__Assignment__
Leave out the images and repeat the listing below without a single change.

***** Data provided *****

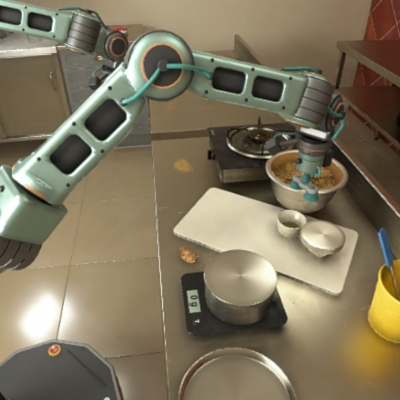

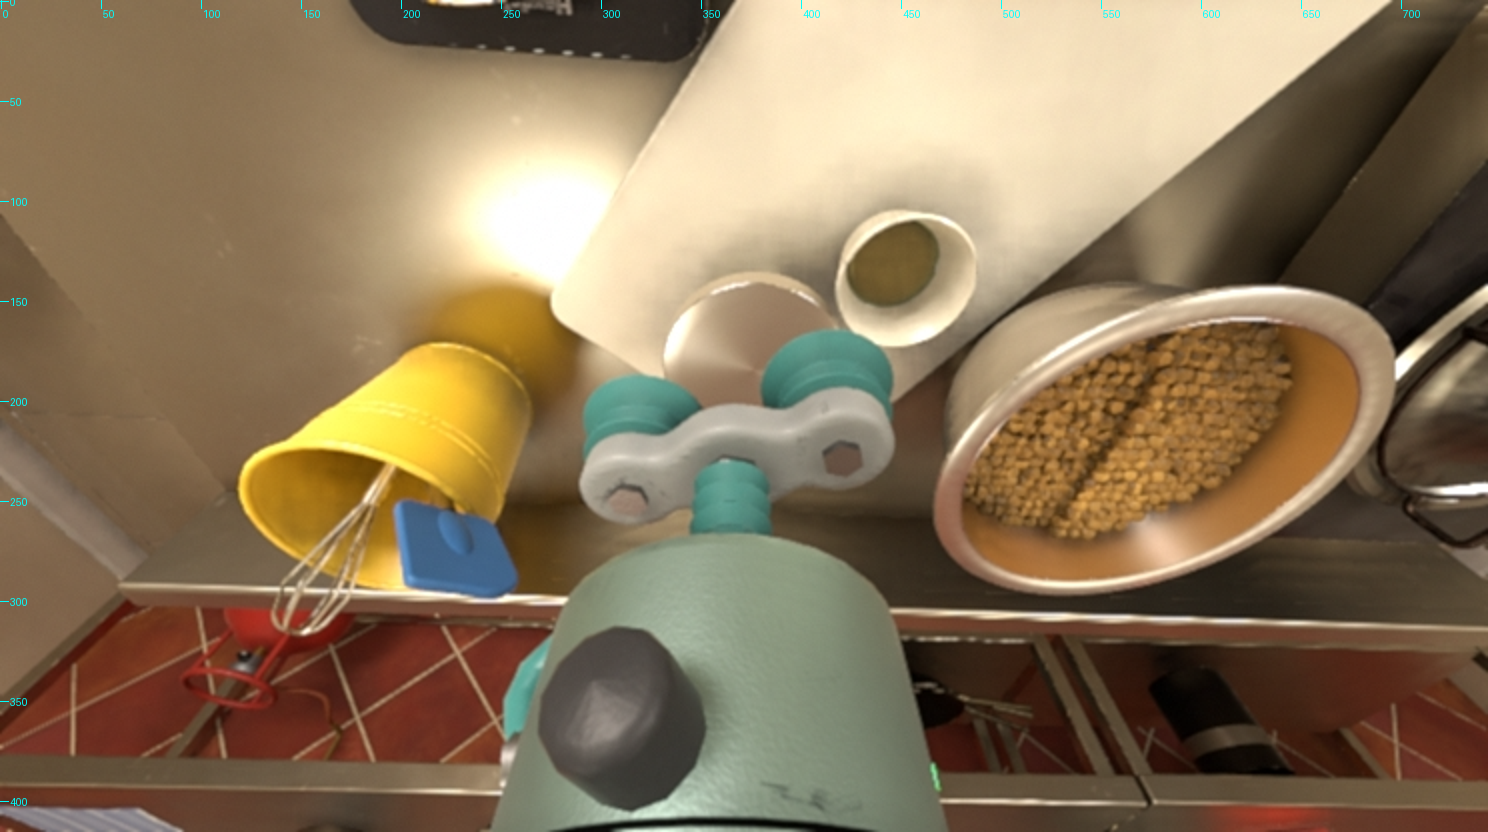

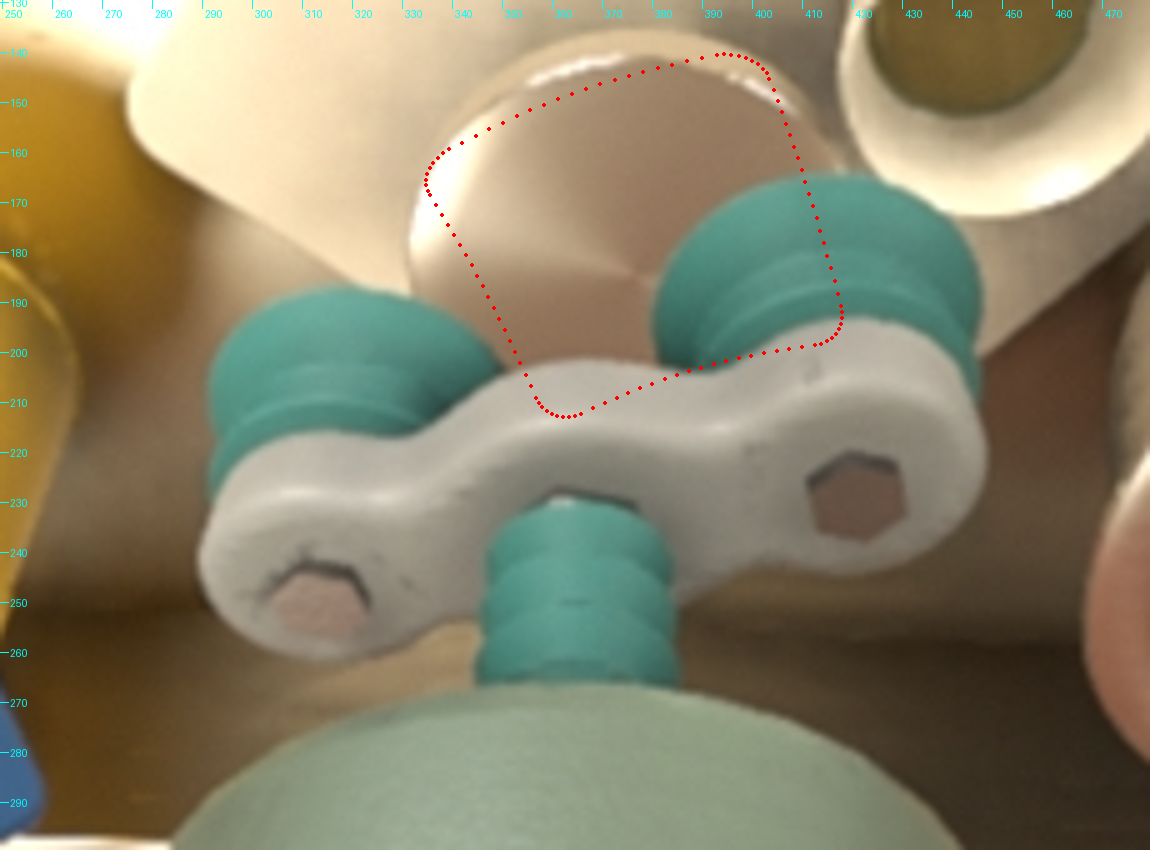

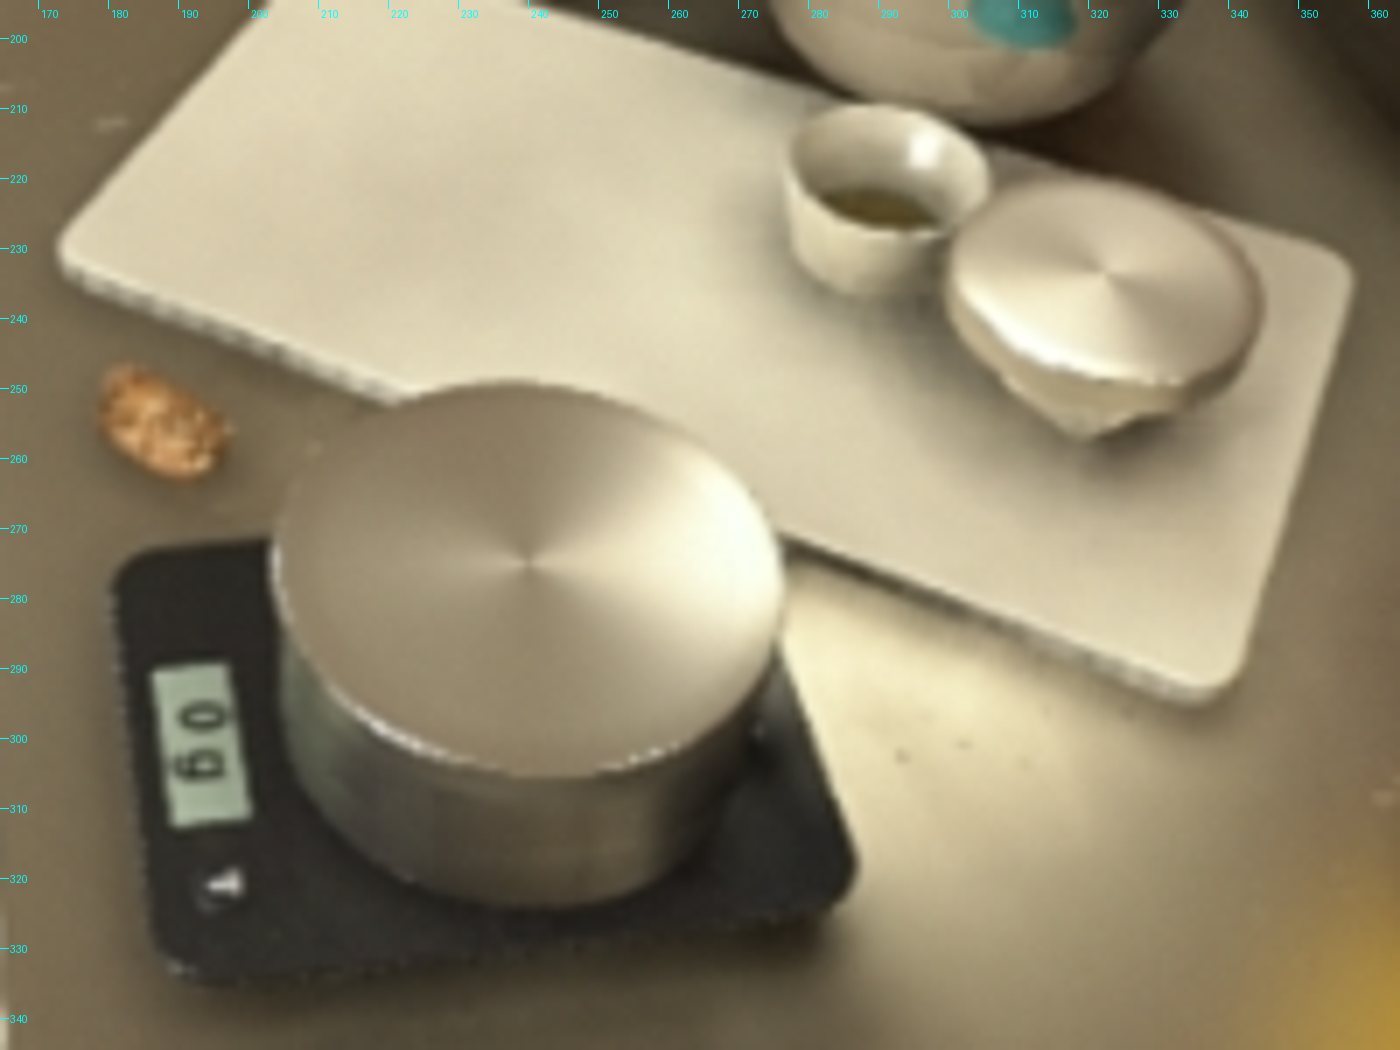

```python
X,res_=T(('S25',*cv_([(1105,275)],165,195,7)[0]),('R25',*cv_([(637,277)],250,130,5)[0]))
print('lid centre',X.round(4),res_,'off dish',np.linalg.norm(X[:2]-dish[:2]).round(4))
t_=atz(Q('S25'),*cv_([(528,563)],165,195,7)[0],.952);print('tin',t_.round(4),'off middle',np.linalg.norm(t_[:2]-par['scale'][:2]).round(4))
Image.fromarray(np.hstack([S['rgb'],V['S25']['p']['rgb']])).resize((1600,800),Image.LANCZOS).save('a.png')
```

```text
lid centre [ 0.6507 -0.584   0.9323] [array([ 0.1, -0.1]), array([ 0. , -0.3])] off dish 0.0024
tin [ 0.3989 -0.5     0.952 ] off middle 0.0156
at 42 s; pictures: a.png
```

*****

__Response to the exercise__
```python
X,res_=T(('S25',*cv_([(1105,275)],165,195,7)[0]),('R25',*cv_([(637,277)],250,130,5)[0]))
print('lid centre',X.round(4),res_,'off dish',np.linalg.norm(X[:2]-dish[:2]).round(4))
t_=atz(Q('S25'),*cv_([(528,563)],165,195,7)[0],.952);print('tin',t_.round(4),'off middle',np.linalg.norm(t_[:2]-par['scale'][:2]).round(4))
Image.fromarray(np.hstack([S['rgb'],V['S25']['p']['rgb']])).resize((1600,800),Image.LANCZOS).save('a.png')
```

```text
lid centre [ 0.6507 -0.584   0.9323] [array([ 0.1, -0.1]), array([ 0. , -0.3])] off dish 0.0024
tin [ 0.3989 -0.5     0.952 ] off middle 0.0156
at 42 s; pictures: a.png
```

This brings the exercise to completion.